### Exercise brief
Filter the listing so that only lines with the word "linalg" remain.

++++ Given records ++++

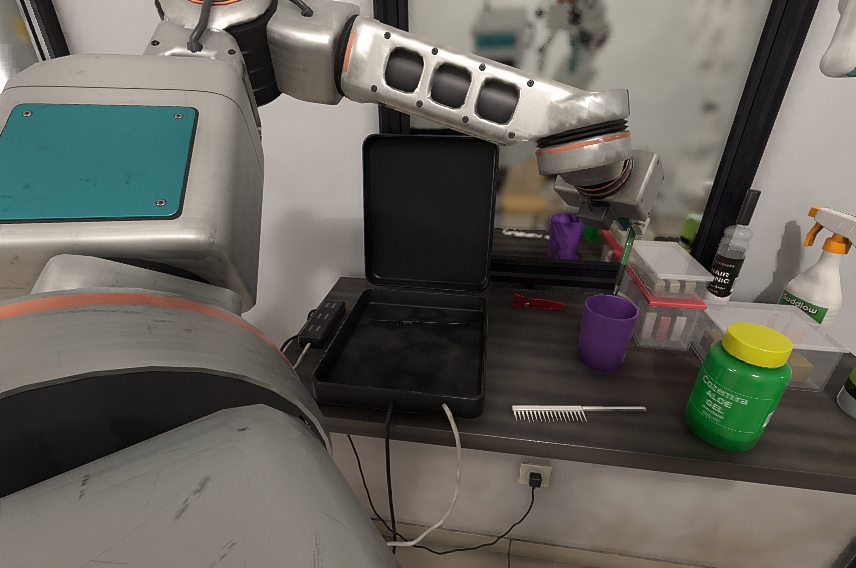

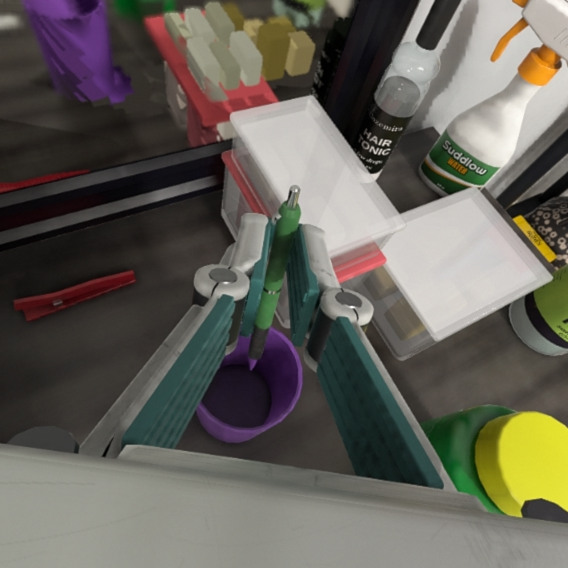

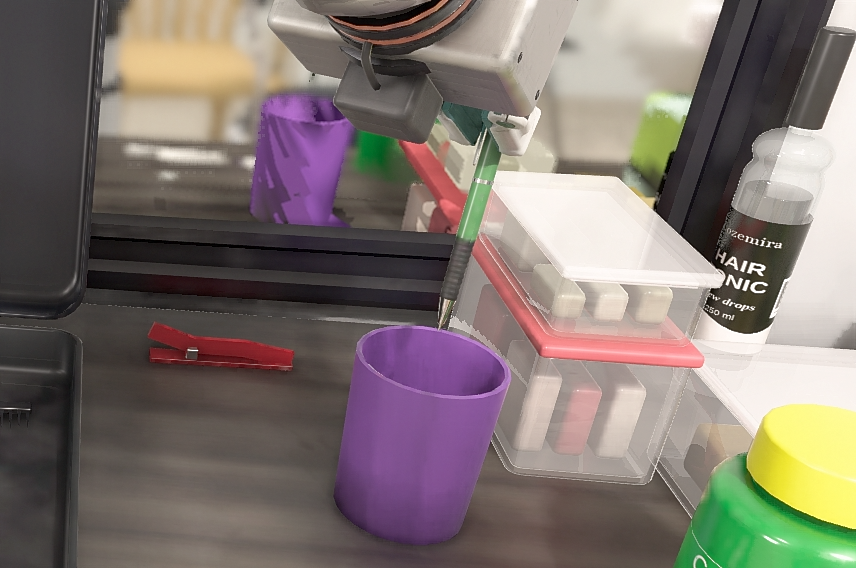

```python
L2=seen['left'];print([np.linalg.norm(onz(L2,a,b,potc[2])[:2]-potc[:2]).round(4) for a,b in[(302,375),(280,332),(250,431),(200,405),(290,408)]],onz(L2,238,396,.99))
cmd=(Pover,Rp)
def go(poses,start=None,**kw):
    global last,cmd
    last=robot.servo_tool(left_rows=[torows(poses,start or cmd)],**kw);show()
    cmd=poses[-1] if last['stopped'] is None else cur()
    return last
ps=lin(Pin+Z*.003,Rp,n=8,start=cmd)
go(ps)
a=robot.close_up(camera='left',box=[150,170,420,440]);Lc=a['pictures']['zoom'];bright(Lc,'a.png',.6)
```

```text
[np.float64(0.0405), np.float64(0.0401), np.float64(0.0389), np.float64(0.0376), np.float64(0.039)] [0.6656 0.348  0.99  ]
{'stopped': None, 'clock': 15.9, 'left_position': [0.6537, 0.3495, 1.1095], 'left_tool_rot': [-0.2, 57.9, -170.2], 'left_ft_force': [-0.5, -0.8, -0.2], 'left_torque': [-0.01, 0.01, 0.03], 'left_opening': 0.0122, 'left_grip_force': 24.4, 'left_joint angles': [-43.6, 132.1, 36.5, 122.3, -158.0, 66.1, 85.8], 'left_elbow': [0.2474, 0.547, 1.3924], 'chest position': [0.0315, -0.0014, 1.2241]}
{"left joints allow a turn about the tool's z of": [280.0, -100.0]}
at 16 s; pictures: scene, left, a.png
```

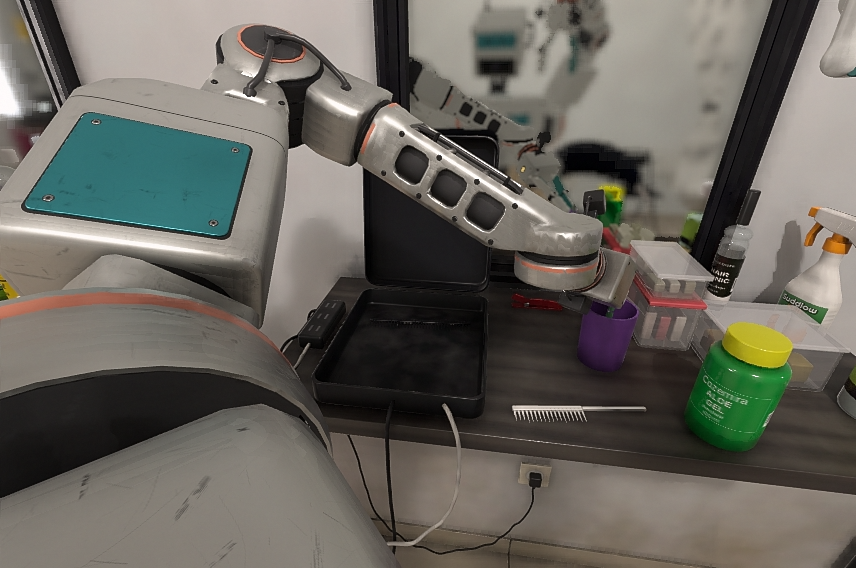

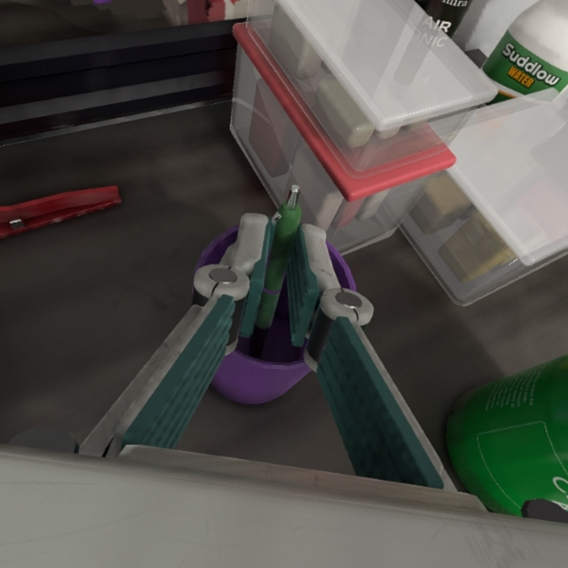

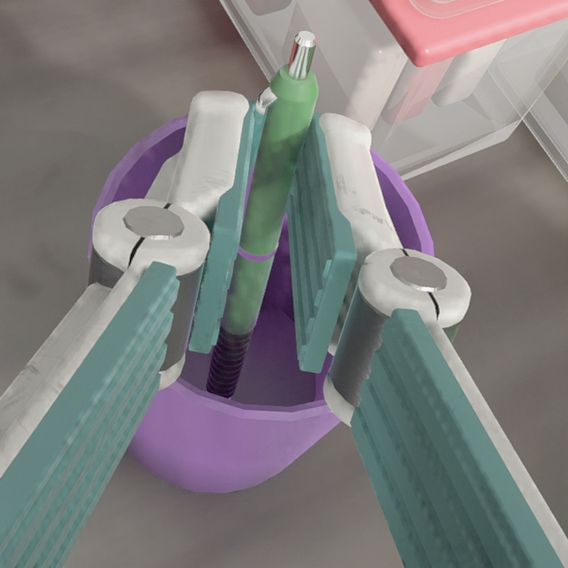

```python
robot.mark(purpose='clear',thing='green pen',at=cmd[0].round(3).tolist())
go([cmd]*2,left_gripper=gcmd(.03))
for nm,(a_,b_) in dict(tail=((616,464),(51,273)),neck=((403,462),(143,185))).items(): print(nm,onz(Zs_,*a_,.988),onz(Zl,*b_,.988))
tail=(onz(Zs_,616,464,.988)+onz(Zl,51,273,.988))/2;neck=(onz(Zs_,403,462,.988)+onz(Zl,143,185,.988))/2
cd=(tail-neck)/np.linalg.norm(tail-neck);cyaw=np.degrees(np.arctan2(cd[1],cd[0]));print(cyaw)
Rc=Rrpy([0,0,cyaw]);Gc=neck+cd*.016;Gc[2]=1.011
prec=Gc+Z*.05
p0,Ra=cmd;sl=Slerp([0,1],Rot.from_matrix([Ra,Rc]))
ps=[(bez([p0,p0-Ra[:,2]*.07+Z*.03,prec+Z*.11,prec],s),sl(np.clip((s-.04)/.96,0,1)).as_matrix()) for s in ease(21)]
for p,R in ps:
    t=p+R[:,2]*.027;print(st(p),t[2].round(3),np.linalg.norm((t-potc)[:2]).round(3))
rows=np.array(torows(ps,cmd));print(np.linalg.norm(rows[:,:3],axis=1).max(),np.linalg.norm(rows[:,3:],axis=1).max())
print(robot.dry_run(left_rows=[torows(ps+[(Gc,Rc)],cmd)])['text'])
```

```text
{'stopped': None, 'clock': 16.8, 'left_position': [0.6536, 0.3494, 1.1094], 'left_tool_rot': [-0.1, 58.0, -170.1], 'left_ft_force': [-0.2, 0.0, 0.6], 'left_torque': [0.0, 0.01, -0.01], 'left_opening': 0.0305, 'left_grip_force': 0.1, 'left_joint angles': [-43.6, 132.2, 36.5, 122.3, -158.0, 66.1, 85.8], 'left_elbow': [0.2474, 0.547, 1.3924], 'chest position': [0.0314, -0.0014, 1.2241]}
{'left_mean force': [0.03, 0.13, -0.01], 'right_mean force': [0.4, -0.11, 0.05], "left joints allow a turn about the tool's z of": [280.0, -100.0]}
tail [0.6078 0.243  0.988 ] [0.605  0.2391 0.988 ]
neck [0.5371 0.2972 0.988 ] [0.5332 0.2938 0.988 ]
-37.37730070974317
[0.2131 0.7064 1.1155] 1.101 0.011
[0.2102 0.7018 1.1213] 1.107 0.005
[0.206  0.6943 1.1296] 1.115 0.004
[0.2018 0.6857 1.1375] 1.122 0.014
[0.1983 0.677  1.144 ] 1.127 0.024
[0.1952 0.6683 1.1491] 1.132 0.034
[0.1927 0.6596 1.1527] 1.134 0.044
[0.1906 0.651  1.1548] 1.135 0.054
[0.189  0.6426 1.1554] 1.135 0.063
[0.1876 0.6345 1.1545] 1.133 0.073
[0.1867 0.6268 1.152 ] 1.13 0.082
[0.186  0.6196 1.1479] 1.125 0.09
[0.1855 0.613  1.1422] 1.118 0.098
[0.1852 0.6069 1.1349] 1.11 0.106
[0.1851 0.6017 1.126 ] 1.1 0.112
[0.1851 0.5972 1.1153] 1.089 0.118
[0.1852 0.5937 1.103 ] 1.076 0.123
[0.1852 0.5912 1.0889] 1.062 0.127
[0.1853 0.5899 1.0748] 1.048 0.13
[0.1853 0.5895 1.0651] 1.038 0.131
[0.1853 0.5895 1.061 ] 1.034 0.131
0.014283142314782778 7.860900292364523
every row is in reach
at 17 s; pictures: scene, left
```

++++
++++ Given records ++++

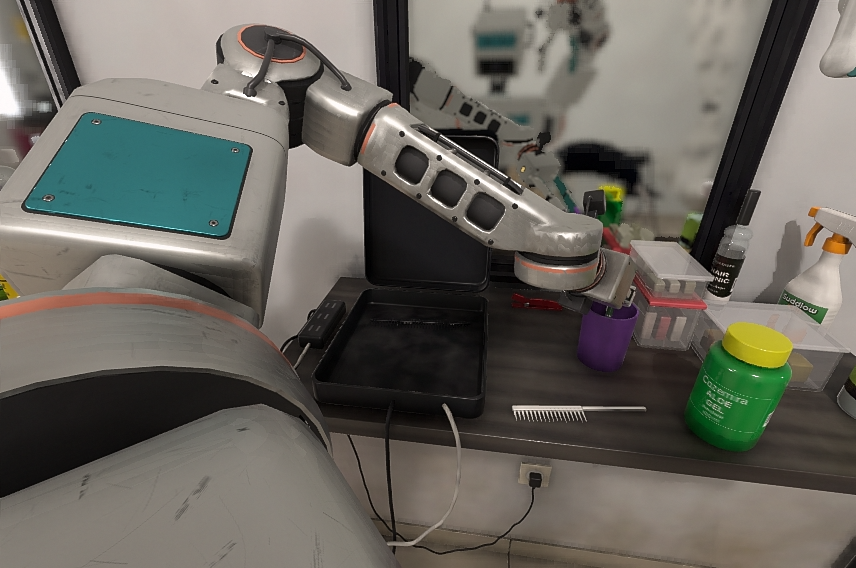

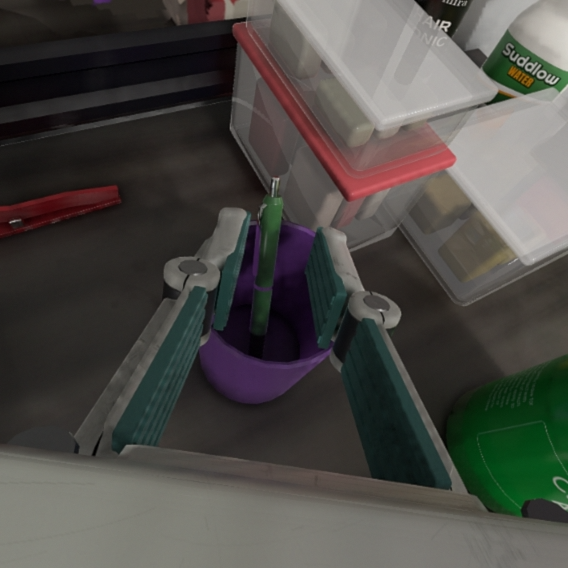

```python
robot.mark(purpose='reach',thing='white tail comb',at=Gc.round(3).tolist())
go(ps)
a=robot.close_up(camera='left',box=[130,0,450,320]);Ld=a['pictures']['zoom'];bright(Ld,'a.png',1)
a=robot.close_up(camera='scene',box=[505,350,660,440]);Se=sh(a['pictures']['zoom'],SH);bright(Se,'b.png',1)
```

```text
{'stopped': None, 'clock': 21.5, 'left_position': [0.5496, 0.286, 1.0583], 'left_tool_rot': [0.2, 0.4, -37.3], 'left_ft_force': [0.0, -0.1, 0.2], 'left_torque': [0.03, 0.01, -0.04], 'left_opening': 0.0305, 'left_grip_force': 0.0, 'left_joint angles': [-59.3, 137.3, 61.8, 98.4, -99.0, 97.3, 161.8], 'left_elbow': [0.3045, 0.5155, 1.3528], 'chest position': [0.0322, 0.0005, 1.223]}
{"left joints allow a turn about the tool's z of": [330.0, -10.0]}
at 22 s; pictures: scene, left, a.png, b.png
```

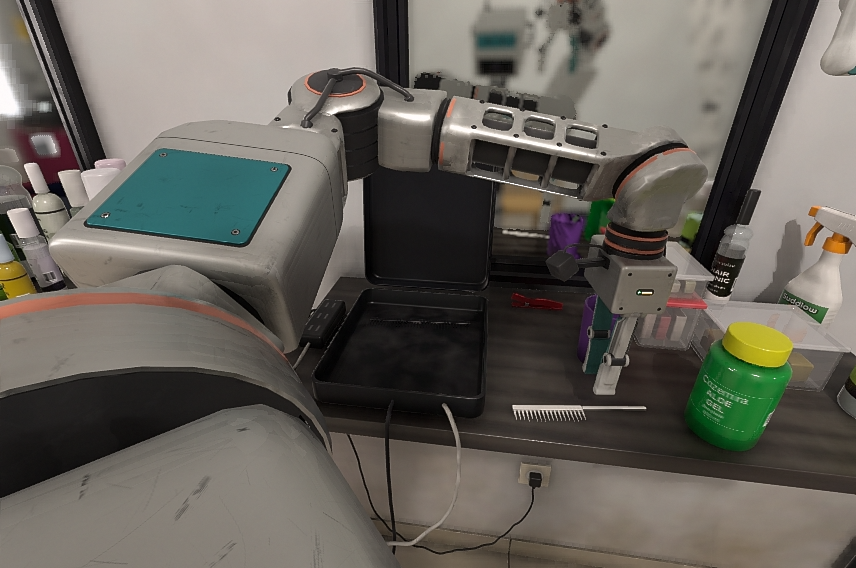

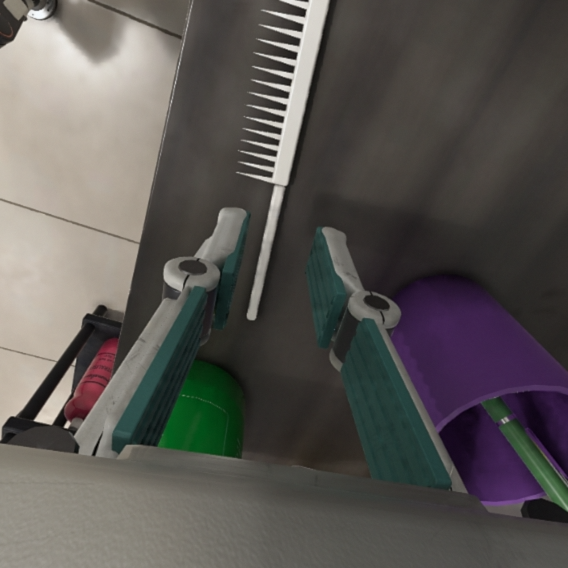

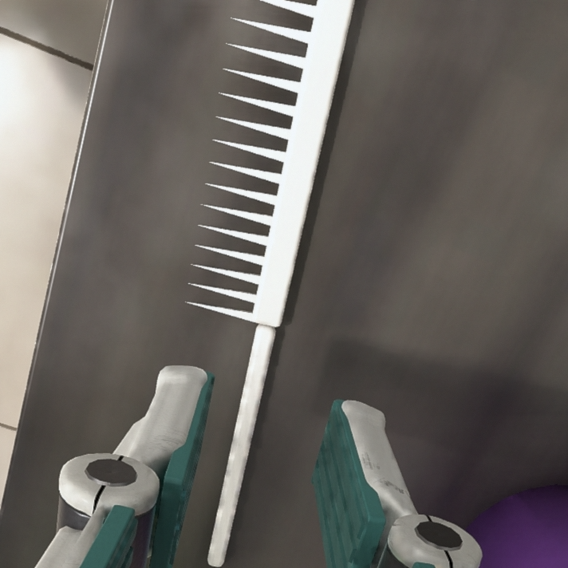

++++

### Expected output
L2=seen['left'];print([np.linalg.norm(onz(L2,a,b,potc[2])[:2]-potc[:2]).round(4) for a,b in[(302,375),(280,332),(250,431),(200,405),(290,408)]],onz(L2,238,396,.99))
cd=(tail-neck)/np.linalg.norm(tail-neck);cyaw=np.degrees(np.arctan2(cd[1],cd[0]));print(cyaw)
    t=p+R[:,2]*.027;print(st(p),t[2].round(3),np.linalg.norm((t-potc)[:2]).round(3))
rows=np.array(torows(ps,cmd));print(np.linalg.norm(rows[:,:3],axis=1).max(),np.linalg.norm(rows[:,3:],axis=1).max())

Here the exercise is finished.